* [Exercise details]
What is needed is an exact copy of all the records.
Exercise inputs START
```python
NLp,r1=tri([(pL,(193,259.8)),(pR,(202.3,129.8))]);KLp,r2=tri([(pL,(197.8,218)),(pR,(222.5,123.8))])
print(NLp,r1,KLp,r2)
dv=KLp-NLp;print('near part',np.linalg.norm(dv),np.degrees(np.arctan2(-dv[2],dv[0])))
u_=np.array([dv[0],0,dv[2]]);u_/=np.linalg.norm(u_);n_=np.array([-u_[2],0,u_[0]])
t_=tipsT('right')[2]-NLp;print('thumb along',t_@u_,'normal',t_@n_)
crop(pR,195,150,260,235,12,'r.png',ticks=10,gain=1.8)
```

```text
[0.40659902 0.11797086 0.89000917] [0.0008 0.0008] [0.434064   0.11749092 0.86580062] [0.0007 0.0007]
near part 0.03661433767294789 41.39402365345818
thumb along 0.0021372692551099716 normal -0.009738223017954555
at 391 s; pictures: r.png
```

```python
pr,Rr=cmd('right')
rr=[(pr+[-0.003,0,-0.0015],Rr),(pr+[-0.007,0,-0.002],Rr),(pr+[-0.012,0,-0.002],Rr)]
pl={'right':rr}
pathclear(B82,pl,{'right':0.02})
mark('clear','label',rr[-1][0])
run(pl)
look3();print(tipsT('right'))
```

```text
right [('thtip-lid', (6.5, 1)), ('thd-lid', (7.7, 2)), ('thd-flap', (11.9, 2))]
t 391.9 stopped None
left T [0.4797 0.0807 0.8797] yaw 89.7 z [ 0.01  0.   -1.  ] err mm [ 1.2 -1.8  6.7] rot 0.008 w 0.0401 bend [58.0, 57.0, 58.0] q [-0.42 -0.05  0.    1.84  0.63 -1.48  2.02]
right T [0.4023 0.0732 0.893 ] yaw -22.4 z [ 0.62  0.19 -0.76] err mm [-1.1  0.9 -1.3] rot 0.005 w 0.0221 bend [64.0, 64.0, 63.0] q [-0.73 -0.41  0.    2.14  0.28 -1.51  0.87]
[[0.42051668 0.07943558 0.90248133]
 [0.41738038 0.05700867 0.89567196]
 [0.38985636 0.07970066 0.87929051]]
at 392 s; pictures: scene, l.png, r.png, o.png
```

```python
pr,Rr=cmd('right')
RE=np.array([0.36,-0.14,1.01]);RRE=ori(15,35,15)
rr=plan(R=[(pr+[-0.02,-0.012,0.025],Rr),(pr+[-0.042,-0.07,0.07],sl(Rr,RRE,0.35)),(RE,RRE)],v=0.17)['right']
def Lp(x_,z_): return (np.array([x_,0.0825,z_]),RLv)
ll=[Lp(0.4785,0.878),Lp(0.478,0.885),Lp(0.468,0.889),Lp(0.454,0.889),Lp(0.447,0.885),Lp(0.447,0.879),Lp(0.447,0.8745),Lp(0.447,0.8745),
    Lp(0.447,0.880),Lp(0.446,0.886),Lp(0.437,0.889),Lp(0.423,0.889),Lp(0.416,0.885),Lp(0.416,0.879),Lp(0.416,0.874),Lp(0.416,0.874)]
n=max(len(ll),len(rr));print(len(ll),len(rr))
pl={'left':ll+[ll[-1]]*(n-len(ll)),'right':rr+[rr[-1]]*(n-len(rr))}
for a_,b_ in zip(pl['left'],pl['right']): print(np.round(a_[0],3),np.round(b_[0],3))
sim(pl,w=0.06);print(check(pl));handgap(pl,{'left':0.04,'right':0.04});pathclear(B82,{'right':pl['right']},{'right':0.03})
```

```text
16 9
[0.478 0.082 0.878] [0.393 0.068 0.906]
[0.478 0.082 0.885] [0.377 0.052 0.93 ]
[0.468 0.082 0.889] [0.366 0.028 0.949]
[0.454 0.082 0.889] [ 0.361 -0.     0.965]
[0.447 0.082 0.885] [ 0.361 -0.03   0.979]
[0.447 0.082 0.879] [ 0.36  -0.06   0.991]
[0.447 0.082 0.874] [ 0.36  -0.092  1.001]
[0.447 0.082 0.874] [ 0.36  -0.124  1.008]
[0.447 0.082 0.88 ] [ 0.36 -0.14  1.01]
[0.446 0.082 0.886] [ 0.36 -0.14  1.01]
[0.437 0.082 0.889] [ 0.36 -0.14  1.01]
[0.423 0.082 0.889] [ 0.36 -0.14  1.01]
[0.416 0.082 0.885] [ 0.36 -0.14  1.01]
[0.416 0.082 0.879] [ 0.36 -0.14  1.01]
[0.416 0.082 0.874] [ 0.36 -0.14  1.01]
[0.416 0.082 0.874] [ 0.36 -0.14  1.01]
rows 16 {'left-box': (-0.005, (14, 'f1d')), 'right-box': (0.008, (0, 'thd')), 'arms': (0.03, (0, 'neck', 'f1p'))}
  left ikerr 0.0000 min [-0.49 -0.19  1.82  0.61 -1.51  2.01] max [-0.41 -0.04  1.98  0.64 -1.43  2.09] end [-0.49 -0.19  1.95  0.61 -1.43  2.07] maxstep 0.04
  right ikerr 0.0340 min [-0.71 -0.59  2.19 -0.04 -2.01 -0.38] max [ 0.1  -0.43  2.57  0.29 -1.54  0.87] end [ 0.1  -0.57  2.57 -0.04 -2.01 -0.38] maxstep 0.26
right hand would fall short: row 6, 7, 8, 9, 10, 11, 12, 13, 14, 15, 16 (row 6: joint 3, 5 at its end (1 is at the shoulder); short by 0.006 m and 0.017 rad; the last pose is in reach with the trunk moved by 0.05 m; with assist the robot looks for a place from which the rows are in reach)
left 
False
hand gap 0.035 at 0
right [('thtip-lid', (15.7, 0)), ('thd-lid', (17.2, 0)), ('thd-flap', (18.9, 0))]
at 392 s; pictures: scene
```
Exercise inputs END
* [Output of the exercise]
```python
NLp,r1=tri([(pL,(193,259.8)),(pR,(202.3,129.8))]);KLp,r2=tri([(pL,(197.8,218)),(pR,(222.5,123.8))])
print(NLp,r1,KLp,r2)
dv=KLp-NLp;print('near part',np.linalg.norm(dv),np.degrees(np.arctan2(-dv[2],dv[0])))
u_=np.array([dv[0],0,dv[2]]);u_/=np.linalg.norm(u_);n_=np.array([-u_[2],0,u_[0]])
t_=tipsT('right')[2]-NLp;print('thumb along',t_@u_,'normal',t_@n_)
crop(pR,195,150,260,235,12,'r.png',ticks=10,gain=1.8)
```

```text
[0.40659902 0.11797086 0.89000917] [0.0008 0.0008] [0.434064   0.11749092 0.86580062] [0.0007 0.0007]
near part 0.03661433767294789 41.39402365345818
thumb along 0.0021372692551099716 normal -0.009738223017954555
at 391 s; pictures: r.png
```

```python
pr,Rr=cmd('right')
rr=[(pr+[-0.003,0,-0.0015],Rr),(pr+[-0.007,0,-0.002],Rr),(pr+[-0.012,0,-0.002],Rr)]
pl={'right':rr}
pathclear(B82,pl,{'right':0.02})
mark('clear','label',rr[-1][0])
run(pl)
look3();print(tipsT('right'))
```

```text
right [('thtip-lid', (6.5, 1)), ('thd-lid', (7.7, 2)), ('thd-flap', (11.9, 2))]
t 391.9 stopped None
left T [0.4797 0.0807 0.8797] yaw 89.7 z [ 0.01  0.   -1.  ] err mm [ 1.2 -1.8  6.7] rot 0.008 w 0.0401 bend [58.0, 57.0, 58.0] q [-0.42 -0.05  0.    1.84  0.63 -1.48  2.02]
right T [0.4023 0.0732 0.893 ] yaw -22.4 z [ 0.62  0.19 -0.76] err mm [-1.1  0.9 -1.3] rot 0.005 w 0.0221 bend [64.0, 64.0, 63.0] q [-0.73 -0.41  0.    2.14  0.28 -1.51  0.87]
[[0.42051668 0.07943558 0.90248133]
 [0.41738038 0.05700867 0.89567196]
 [0.38985636 0.07970066 0.87929051]]
at 392 s; pictures: scene, l.png, r.png, o.png
```

```python
pr,Rr=cmd('right')
RE=np.array([0.36,-0.14,1.01]);RRE=ori(15,35,15)
rr=plan(R=[(pr+[-0.02,-0.012,0.025],Rr),(pr+[-0.042,-0.07,0.07],sl(Rr,RRE,0.35)),(RE,RRE)],v=0.17)['right']
def Lp(x_,z_): return (np.array([x_,0.0825,z_]),RLv)
ll=[Lp(0.4785,0.878),Lp(0.478,0.885),Lp(0.468,0.889),Lp(0.454,0.889),Lp(0.447,0.885),Lp(0.447,0.879),Lp(0.447,0.8745),Lp(0.447,0.8745),
    Lp(0.447,0.880),Lp(0.446,0.886),Lp(0.437,0.889),Lp(0.423,0.889),Lp(0.416,0.885),Lp(0.416,0.879),Lp(0.416,0.874),Lp(0.416,0.874)]
n=max(len(ll),len(rr));print(len(ll),len(rr))
pl={'left':ll+[ll[-1]]*(n-len(ll)),'right':rr+[rr[-1]]*(n-len(rr))}
for a_,b_ in zip(pl['left'],pl['right']): print(np.round(a_[0],3),np.round(b_[0],3))
sim(pl,w=0.06);print(check(pl));handgap(pl,{'left':0.04,'right':0.04});pathclear(B82,{'right':pl['right']},{'right':0.03})
```

```text
16 9
[0.478 0.082 0.878] [0.393 0.068 0.906]
[0.478 0.082 0.885] [0.377 0.052 0.93 ]
[0.468 0.082 0.889] [0.366 0.028 0.949]
[0.454 0.082 0.889] [ 0.361 -0.     0.965]
[0.447 0.082 0.885] [ 0.361 -0.03   0.979]
[0.447 0.082 0.879] [ 0.36  -0.06   0.991]
[0.447 0.082 0.874] [ 0.36  -0.092  1.001]
[0.447 0.082 0.874] [ 0.36  -0.124  1.008]
[0.447 0.082 0.88 ] [ 0.36 -0.14  1.01]
[0.446 0.082 0.886] [ 0.36 -0.14  1.01]
[0.437 0.082 0.889] [ 0.36 -0.14  1.01]
[0.423 0.082 0.889] [ 0.36 -0.14  1.01]
[0.416 0.082 0.885] [ 0.36 -0.14  1.01]
[0.416 0.082 0.879] [ 0.36 -0.14  1.01]
[0.416 0.082 0.874] [ 0.36 -0.14  1.01]
[0.416 0.082 0.874] [ 0.36 -0.14  1.01]
rows 16 {'left-box': (-0.005, (14, 'f1d')), 'right-box': (0.008, (0, 'thd')), 'arms': (0.03, (0, 'neck', 'f1p'))}
  left ikerr 0.0000 min [-0.49 -0.19  1.82  0.61 -1.51  2.01] max [-0.41 -0.04  1.98  0.64 -1.43  2.09] end [-0.49 -0.19  1.95  0.61 -1.43  2.07] maxstep 0.04
  right ikerr 0.0340 min [-0.71 -0.59  2.19 -0.04 -2.01 -0.38] max [ 0.1  -0.43  2.57  0.29 -1.54  0.87] end [ 0.1  -0.57  2.57 -0.04 -2.01 -0.38] maxstep 0.26
right hand would fall short: row 6, 7, 8, 9, 10, 11, 12, 13, 14, 15, 16 (row 6: joint 3, 5 at its end (1 is at the shoulder); short by 0.006 m and 0.017 rad; the last pose is in reach with the trunk moved by 0.05 m; with assist the robot looks for a place from which the rows are in reach)
left 
False
hand gap 0.035 at 0
right [('thtip-lid', (15.7, 0)), ('thd-lid', (17.2, 0)), ('thd-flap', (18.9, 0))]
at 392 s; pictures: scene
```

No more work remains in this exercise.